Statistical analysis

All experiments were performed at minimum in triplicate. Graphs were generated in Microsoft Excel 2016. Error bars represent the standard deviation of the mean. Statistical analysis was performed in R v4.0.3. (R Development Core team, 2013). Data were checked for normal distribution and two-sided Students t-test or ANOVA was performed when normally distributed whereas Wilcoxon or Mann–Whitney U test was used when not normally distributed. The significance level was 0.05.

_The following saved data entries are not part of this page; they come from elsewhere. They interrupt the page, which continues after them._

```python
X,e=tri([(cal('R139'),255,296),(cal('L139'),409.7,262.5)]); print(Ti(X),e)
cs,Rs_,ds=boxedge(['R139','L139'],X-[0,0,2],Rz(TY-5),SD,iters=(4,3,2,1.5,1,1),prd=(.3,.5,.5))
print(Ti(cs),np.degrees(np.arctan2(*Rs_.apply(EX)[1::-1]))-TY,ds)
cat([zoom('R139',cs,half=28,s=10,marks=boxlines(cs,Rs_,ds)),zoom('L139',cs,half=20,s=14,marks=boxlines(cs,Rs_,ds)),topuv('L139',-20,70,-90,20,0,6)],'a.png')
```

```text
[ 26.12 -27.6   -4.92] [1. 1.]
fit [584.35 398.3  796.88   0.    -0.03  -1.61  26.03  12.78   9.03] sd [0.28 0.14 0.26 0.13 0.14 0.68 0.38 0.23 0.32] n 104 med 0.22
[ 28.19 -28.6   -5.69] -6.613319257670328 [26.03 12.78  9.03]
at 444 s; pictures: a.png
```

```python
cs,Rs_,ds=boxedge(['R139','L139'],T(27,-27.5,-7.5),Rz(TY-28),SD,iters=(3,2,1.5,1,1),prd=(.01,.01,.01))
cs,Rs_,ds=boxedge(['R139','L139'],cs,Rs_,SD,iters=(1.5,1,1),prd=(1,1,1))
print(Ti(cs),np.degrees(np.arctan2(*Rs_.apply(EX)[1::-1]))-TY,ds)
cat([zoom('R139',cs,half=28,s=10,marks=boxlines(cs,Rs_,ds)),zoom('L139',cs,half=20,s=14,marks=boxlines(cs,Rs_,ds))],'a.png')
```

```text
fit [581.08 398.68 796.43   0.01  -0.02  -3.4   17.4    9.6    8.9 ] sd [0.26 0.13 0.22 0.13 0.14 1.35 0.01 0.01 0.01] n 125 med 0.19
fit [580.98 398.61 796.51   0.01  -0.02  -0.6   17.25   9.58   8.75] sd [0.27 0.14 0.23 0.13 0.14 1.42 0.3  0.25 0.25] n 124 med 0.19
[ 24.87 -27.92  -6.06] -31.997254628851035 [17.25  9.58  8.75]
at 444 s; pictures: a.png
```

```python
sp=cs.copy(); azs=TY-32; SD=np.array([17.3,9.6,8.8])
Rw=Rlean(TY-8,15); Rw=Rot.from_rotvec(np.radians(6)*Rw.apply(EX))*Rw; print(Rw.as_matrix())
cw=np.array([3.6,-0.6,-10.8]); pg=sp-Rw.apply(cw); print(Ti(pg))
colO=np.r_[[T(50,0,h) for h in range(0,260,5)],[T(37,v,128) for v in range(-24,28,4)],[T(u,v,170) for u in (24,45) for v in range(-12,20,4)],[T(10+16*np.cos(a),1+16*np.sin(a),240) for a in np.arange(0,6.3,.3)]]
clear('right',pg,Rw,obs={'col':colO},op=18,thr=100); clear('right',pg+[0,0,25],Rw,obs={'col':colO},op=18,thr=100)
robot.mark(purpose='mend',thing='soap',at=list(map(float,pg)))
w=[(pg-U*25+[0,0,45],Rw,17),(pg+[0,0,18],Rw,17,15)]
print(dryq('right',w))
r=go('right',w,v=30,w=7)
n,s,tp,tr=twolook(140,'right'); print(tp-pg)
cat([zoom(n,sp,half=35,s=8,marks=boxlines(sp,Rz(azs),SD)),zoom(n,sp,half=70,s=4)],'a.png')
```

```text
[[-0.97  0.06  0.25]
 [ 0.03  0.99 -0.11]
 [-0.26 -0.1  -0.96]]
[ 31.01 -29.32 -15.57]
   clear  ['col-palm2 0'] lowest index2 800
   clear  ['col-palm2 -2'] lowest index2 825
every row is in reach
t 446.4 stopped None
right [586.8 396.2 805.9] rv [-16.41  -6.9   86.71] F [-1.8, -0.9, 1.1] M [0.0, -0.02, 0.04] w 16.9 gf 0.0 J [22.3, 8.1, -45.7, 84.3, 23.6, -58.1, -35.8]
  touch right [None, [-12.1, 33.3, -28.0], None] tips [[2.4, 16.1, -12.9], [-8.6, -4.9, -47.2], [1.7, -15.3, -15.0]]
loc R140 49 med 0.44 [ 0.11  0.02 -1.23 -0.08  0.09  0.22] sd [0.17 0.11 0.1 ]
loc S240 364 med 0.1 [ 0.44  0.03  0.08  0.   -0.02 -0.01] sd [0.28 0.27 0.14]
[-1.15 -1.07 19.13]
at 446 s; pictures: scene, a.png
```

Upregulation of receptor tyrosine kinase PDGFRA in IDH1-mut AML

In order to identify upregulated genes in IDH1-mut AML that contribute to IDH1-driven leukemogenesis, we analyzed differential gene expression between patients with IDH1-wt (n = 153) and IDH1-mut (n = 28) AML with hotspot R132 mutation within the BeatAML RNA-Seq dataset [15]. Differential expression analysis identified a total of 132 upregulated genes (log2FoldChange > 1, p-adjusted < 0.05) in patients with IDH1-mut compared to IDH1-wt AML (Supplementary Table 4). Screening of these upregulated genes for classified cancer-associated genes according to the COSMIC Cancer Gene Census (CGC), the OncoKB and the Network of Cancer Genes databases (NCG 7.0) revealed the receptor tyrosine kinase PDGFRA (platelet-derived growth factor alpha) as the most upregulated oncogene in IDH1-mut AML (Fig. 1A). In contrast, PDGFRA expression was not significantly upregulated in IDH2-mut AML (Supplementary Fig. S1A). Gene set enrichment analysis for GO Molecular Function among upregulated genes in patients with IDH1-mut AML revealed enrichment of receptor tyrosine kinase (RTK) activity as well as growth factor binding (Fig. 1B), while no functional categories were significantly enriched among upregulated genes in IDH2-mut AML. Significant upregulation of PDGFRA in IDH1-mut AML was further confirmed using an independent AML gene expression microarray dataset published by Verhaak et al. (Supplementary Fig. S1B) [17]. In order to determine clinical relevance of upregulated PDGFRA expression, we compared overall survival of patients with IDH1-mut AML with high (above median) or low (below median) PDGFRA expression (n = 8 versus n = 8) as well as IDH1-wt patient with high or low PDGFRA (n = 68 versus n = 68) using published clinical data by Bamopoulos et al. [16]. Survival analysis revealed inferior survival of patients with high PDGFRA expression among IDH1-mut but not IDH1-wt groups (Fig. 1C, p = 0.032 vs. p = 0.91). In contrast, no survival difference with respect to PDGFRA expression was found in IDH2-mut versus IDH2-wt groups (Supplementary Fig. S2A). This was further confirmed using the BeatAML clinical data [15] (Supplementary Fig. S2B).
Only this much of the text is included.